Love & Profit: 10 Ways to Transform Customers into Lustomers

Love & Profit: 10 Ways to Transform Customers into Lustomers

In which Bryan talks through a fun example of a Messaging Framework…

A Messaging Framework is a tool that helps you record and visualize ways of communicating with your organization’s target audience(s). It has two primary benefits:

1)       It helps you map your objectives and pair them with the key themes and messages that will resonate best with your target audience.

2)       It gives you one story to tell, regardless of platform, so that your audience has your key points reinforced each time they see a message from you.

You have a good idea of who your audiences are. You also know what your organization needs from customers, investors, and partners. How do you connect the two?


Hi, I’m Bryan Rutberg, the founder and principal of 3C Comms-  the customer connection company.  Today we’re going to talk about building a Messaging Framework.

A Messaging Framework is a single source of truth document that tells you, and reminds everybody in your organization, the way you want to come across to the folks that you need to reach most: your customers, or partners, or employees. Whether you are promoting your company, a project, a product, service, or some initiative that you’re running, a Messaging Framework reminds you how you’re going to talk about it. 

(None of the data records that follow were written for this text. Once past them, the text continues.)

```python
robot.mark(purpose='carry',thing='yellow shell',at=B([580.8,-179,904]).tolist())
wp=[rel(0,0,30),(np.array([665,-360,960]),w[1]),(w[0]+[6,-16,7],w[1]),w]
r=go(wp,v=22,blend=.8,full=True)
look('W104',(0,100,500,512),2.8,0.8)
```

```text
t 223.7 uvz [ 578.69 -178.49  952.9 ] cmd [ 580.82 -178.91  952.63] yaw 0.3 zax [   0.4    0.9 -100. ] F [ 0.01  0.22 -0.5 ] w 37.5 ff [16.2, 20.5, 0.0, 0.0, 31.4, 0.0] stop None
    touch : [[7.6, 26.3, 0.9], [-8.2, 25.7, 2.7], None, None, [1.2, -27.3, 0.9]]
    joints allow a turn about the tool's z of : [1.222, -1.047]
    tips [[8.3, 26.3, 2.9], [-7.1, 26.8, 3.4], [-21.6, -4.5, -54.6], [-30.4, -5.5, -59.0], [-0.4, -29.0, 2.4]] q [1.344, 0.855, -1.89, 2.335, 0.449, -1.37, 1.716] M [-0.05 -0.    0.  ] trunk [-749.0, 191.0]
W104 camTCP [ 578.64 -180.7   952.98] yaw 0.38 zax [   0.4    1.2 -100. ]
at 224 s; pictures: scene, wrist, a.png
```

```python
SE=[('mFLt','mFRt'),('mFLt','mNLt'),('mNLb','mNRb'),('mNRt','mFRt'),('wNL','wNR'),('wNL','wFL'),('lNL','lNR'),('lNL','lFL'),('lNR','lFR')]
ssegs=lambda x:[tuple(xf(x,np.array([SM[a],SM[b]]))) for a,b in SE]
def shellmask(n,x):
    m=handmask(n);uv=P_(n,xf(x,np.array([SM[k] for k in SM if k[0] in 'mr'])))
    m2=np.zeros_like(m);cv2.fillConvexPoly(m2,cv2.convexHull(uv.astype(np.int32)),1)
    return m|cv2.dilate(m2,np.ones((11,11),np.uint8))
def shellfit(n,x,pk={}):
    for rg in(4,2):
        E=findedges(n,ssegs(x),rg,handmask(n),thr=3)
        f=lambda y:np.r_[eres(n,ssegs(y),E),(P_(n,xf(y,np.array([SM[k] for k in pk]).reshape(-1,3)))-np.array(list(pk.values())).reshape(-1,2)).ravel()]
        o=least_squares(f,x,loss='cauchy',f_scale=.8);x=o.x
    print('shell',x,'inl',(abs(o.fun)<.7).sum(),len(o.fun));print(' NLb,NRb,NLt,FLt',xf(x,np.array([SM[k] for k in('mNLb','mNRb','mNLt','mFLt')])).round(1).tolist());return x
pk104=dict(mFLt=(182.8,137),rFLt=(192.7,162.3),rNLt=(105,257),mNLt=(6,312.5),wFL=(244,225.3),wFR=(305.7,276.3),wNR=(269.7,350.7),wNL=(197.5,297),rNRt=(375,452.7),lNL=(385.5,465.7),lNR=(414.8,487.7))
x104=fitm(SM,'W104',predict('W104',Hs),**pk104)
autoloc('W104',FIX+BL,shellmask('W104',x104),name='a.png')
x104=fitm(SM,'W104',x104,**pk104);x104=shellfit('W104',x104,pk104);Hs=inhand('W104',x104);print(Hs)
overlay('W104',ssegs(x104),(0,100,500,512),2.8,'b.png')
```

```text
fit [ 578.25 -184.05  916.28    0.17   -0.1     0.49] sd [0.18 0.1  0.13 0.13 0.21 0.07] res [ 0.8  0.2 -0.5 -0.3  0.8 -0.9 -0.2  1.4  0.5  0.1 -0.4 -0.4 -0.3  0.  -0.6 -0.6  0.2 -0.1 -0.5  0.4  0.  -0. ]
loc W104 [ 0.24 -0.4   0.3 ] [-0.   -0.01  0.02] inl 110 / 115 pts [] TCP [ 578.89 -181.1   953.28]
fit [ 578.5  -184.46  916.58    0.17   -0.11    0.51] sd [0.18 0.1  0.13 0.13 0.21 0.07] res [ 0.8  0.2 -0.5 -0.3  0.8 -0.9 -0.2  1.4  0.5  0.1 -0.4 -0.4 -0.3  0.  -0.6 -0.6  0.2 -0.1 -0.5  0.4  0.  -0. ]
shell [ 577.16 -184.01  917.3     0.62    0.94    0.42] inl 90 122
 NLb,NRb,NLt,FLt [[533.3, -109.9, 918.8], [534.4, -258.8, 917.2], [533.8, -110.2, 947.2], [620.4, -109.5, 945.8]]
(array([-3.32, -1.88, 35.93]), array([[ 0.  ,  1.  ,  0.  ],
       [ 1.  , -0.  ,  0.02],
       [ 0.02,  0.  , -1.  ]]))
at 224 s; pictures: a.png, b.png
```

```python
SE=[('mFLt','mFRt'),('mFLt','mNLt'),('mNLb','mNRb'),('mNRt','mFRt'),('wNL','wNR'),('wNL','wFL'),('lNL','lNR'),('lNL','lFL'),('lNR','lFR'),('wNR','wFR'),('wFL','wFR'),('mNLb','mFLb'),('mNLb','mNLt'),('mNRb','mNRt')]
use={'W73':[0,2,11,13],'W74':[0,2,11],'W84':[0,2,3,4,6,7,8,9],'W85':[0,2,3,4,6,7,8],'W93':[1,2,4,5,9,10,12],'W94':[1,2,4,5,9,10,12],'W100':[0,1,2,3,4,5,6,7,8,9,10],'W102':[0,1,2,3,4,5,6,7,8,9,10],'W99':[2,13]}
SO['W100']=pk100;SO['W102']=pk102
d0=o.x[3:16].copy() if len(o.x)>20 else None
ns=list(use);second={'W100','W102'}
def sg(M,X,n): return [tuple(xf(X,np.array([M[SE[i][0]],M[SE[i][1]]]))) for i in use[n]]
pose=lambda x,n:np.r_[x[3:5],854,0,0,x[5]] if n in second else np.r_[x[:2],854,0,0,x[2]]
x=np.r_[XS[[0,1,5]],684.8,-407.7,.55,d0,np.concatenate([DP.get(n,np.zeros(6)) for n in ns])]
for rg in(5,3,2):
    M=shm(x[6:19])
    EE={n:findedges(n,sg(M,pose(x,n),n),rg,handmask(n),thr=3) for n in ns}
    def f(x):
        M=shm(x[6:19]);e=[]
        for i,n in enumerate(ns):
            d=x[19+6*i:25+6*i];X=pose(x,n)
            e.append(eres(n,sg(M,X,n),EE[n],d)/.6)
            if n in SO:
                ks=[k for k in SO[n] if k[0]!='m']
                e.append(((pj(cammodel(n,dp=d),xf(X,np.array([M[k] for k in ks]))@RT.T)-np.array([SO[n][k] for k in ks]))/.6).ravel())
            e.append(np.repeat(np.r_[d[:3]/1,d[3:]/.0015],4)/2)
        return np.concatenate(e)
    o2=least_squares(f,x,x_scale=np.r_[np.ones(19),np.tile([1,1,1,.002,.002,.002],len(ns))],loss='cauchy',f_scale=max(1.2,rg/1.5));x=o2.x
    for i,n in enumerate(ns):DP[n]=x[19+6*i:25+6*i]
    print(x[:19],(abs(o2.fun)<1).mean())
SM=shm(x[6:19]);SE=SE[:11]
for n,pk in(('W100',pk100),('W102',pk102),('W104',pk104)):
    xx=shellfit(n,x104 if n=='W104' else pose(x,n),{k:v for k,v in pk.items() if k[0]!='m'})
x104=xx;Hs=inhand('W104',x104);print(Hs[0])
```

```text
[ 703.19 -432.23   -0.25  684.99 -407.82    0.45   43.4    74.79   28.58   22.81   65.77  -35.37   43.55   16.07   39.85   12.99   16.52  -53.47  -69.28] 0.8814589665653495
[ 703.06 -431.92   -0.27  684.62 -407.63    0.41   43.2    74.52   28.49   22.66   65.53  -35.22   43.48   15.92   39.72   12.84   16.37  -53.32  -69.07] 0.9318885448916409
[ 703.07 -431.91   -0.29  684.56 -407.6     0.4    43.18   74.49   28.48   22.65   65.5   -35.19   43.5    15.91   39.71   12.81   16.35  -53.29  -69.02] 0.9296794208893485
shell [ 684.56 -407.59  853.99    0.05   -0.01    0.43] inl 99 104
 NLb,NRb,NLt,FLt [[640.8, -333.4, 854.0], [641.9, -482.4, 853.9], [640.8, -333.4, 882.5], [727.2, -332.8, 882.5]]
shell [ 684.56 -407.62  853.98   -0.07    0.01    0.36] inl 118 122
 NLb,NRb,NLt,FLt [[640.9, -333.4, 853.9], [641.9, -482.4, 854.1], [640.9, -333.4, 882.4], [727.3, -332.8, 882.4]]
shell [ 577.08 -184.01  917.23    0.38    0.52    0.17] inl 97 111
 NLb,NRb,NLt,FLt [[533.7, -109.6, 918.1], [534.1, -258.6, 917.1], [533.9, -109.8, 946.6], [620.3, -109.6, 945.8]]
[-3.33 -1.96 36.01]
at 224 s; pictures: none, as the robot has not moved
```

Developing one takes you through the exercise of finding the things that are to be most impactful to the audience you want to reach: what’s going to make them want to engage with you, and what’s going to give them a single story across all of the touch points in your relationship? The best way to go through it is to actually go through it, so let me walk you through the development of a real simple Messaging Framework for a restaurant I’d love to really open someday which I called Bryan’s Rut-Burgers. It’s a different kind of burger joint. 

I like to start with the themes. You start in the middle, and you get to go up into greater levels of abstraction. Think about it like this: it’s like going from about 5000 feet up and 25 or 30,000 feet, then you can go down into very specific things that reinforce the themes – at ground level are where you find stories and supporting points and theme-specific messages –  how people actually experience whatever it is your Messaging Framework is about:  your company or product, project or services, and so on.

In this case, I decided that the things that are going to make a difference with my audience are that the food is delicious; it is sustainably-grown and locally-sourced. I’ve got new cool things to try, and it’s not your typical fast food atmosphere. Let me show you what that means as we fill in the top the top of the Messaging Framework, and it does get you to greater levels of abstraction. 

We delight customers by letting them create unique and delicious meals in a comfortable and classy atmosphere – the target audience identifies who I think is going to show up and who’s going to be driven to emotion and then the action as I message and market and communicate with them. The desired perception is super important; that is what gets you to what do you want people believing? What would you want them to say after they encounter your message?

Messages need to be encountered multiple times to really cut through the clutter, but ultimately, I want people who get my message to think that they’re getting food that’s good for them and their family, they can try things they’ve never tried before, they get healthy food at a good price and it’s good to bring the kids or to come on a date night and it’s part of a full evening’s entertainment. 

The benefit statement, overall key message, the value proposition we looked at a moment ago, all of those things are relatively similar. Remember, the point is for you to think these things through and enjoy the struggle a little bit to come up with unique articulations of your value and the benefit that your audience is going to get. That makes you a crisper communicator when you start to get into the details, which we do here where I take a key message that I explode out from the individual one word or short phrase theme. 

Then, I start to articulate how I want to come across as I get into levels of detail with delicious –  every burger’s prepared to your specifications and satisfaction, cooked the way you want with your own choice of condiments. There are new things to try – I want people to associate me with comfort food but to know that they’re getting a mix of the familiar and some new stuff that’s going to be in a familiar package, like a burger, but it’s going to offer them something different. Maybe we’ll put an eggplant or fried egg on the burger. Maybe they’ll choose to use one of our 63 different condiment choices – not just mustard, ketchup, and mayonnaise. We’ll get into those details as we get to the supporting points of stories that you tell. 

Look at new things to try: because we’re a different kind of burger joint, we’re offering seven different kinds of patties. If I want to promote lamb on Twitter this week, and I want to promote chicken burger on Facebook, in both cases I’m emphasizing that I have new things to try. You can see it ladders up to the theme of new things to try. If someone wants to try ghost pepper hot sauce, or they want to try out Sriracha, or the next hot new thing. All of these things that you see here including items under delicious, a winner of Seattle’s best burger from Seattle Magazine; or new things to try – an award winner for the most creative menu in the family dining category; we’re emphasizing we are delicious, we source sustainably, locally, there’s all sorts of cool stuff that goes beyond the average burger; and we are not the kind of place where you need to worry about how clean the place is.  

All of these things become part of a Messaging Framework that, together in total, represents the story I want to tell someone who is engaging with us across social media, my website, if I’m giving a presentation for a big tradeshow, if I put together a commercial or a video online, or putting posters up around town – all of these things should ensure I am always getting the same key points across to my audience so that they recognize me and they start to know my story in a way that builds a connection with that customer base.